Still, Steinitz is right that Olmert has shifted his stance toward Abbas. One explanation is that the prime minister has been under international pressure to talk to the Palestinian leader. Another is that Olmert himself is having a hard time keeping his head above the water.

As the unexpected heir to Kadima after Sharon’s stroke, Olmert ran for prime minister on a platform of unilateral withdrawal, providing an unusually clear program to compensate for weak personal appeal. He won — but last summer’s two-front war in Lebanon and Gaza shattered public confidence both in his leadership and in his program. Most Israelis deduced that unilateral pullouts could not bring security. A poll last week by the Dahaf Institute and the daily Yediot Aharonot showed that in a three-way race between Olmert and ex-prime ministers Netanyahu and Ehud Barak, Olmert would come in a poor third. (Netanyahu came in first.) Since both Netanyahu and Barak lost reelection bids by landslides, it’s a particularly poor showing for Olmert.

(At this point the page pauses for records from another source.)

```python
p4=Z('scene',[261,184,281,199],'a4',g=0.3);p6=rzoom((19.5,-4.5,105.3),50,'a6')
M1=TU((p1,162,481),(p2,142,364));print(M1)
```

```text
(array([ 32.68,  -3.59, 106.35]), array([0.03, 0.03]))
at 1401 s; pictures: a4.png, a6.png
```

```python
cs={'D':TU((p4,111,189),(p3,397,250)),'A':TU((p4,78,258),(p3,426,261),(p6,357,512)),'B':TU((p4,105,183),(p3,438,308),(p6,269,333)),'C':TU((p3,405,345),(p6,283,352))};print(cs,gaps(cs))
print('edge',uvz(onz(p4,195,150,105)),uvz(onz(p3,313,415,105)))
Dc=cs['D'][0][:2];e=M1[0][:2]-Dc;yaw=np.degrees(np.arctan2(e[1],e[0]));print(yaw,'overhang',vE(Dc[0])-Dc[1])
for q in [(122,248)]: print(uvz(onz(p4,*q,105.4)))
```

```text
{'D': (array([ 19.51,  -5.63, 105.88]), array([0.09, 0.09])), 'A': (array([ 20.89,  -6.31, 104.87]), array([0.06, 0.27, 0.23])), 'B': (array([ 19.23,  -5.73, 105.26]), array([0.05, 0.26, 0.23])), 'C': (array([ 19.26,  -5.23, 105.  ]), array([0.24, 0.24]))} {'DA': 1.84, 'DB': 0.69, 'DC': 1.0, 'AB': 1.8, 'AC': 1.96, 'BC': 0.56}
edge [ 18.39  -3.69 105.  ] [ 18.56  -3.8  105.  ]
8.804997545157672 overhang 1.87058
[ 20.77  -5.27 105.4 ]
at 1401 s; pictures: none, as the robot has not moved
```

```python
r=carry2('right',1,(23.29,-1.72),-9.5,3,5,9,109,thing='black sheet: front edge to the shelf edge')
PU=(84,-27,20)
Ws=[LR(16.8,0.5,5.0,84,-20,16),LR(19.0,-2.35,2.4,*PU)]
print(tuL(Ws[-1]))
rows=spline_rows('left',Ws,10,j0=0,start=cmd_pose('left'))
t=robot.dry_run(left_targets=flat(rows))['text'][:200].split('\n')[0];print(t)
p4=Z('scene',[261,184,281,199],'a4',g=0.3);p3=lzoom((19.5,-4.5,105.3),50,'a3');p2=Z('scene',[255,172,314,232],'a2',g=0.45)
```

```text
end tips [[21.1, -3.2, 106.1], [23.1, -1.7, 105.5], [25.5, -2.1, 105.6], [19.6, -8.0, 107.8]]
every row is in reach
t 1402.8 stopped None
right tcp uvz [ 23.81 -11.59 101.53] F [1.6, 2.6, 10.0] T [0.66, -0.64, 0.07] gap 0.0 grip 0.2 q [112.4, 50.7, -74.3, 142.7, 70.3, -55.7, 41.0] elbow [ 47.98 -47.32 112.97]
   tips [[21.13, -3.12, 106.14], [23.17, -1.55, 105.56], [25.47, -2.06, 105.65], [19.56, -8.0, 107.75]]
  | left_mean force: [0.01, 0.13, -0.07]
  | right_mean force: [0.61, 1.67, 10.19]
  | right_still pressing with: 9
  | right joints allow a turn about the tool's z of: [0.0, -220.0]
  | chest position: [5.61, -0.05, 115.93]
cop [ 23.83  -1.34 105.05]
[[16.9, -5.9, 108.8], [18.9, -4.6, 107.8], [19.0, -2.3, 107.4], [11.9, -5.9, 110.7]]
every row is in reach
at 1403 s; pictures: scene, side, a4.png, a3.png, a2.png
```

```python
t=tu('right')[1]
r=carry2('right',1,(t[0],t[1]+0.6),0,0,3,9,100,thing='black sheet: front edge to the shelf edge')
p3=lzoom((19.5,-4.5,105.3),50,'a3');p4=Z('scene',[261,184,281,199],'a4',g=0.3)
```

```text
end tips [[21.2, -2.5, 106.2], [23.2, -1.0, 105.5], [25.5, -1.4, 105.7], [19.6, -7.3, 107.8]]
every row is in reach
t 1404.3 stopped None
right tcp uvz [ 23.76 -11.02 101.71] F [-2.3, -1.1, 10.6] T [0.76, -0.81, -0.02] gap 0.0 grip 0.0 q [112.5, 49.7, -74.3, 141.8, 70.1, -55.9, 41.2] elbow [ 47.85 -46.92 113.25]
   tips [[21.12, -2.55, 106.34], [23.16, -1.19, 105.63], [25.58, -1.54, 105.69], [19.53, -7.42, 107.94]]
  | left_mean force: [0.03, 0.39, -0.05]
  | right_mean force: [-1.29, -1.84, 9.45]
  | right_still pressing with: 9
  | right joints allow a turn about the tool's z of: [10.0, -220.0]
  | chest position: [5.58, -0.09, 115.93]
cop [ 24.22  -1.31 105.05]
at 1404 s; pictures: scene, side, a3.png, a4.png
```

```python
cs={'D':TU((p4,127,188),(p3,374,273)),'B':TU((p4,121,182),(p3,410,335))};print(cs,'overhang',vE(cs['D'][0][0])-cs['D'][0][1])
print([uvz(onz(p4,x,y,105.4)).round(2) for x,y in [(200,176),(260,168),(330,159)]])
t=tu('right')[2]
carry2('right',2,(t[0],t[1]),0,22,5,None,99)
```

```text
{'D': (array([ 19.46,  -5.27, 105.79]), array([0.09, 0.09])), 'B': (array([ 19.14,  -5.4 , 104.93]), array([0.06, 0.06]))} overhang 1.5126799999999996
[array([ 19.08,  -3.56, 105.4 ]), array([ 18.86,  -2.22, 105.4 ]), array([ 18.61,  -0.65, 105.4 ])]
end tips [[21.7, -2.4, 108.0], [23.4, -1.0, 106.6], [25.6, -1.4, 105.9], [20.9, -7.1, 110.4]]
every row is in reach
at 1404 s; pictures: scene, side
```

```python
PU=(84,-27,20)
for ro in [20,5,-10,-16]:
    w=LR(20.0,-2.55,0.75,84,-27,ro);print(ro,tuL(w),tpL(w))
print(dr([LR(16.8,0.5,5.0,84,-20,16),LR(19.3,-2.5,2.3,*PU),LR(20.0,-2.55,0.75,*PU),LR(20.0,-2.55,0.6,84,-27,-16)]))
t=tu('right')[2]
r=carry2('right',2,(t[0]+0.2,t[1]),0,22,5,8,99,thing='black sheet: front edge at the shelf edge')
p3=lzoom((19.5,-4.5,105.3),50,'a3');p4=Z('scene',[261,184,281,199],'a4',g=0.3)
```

“In the aftermath of Lebanese conflict,” spokeswoman Eisin said this week, choosing her words slowly and cautiously, “the prime minister is of the understanding that… it is worthwhile to do the utmost to arrive at a resolution [of the Israeli-Palestinian conflict] by agreement.” Apparent translation: To revive his promise of ending Israeli rule over the Palestinians, Olmert is now ready to take another step leftward and negotiate. To do that, he needs to show he has someone to talk to.

But Olmert’s problems run deeper. When Olmert found himself as prime minister, “even he was surprised,” said Yoram Meital, head of the Chaim Herzog Center for Middle East Studies and Diplomacy at Ben-Gurion University. “Olmert was a polished politician, but had absolutely no experience in matters of state,” lacking even the team of advisers a prime ministerial candidate would normally have. He may still be improvising. The army objections to the concessions he offered Abbas suggest he had not prepared the meeting in coordination with the military.

Olmert dropped his unilateral plan, Meital said, only when public opinion polls turned against it. Now, said Meital, Olmert’s “rescue and emergency forces” are trying to save Abbas. But the two leaders have drastically different expectations. Olmert wants to discuss interim arrangements. Abbas’s promise to his own public is talks on the final-status accord — stage three in the road map.

“When Abu Mazen talks only about final status, every Israeli would respond, ‘I have a problem, they’re shooting Qassam rockets at me,’” Meital stressed. To gain Israeli confidence, Abbas needs “to talk about how to stop the violence on the ground right now.”

So to help Abbas, Olmert needs to present a clear vision of the future, the final shape of peace. To help Olmert, Abbas needs to speak more clearly about the present. The weeks ahead will show whether the two men flailing in the political waters have the strength to rescue each other — and themselves.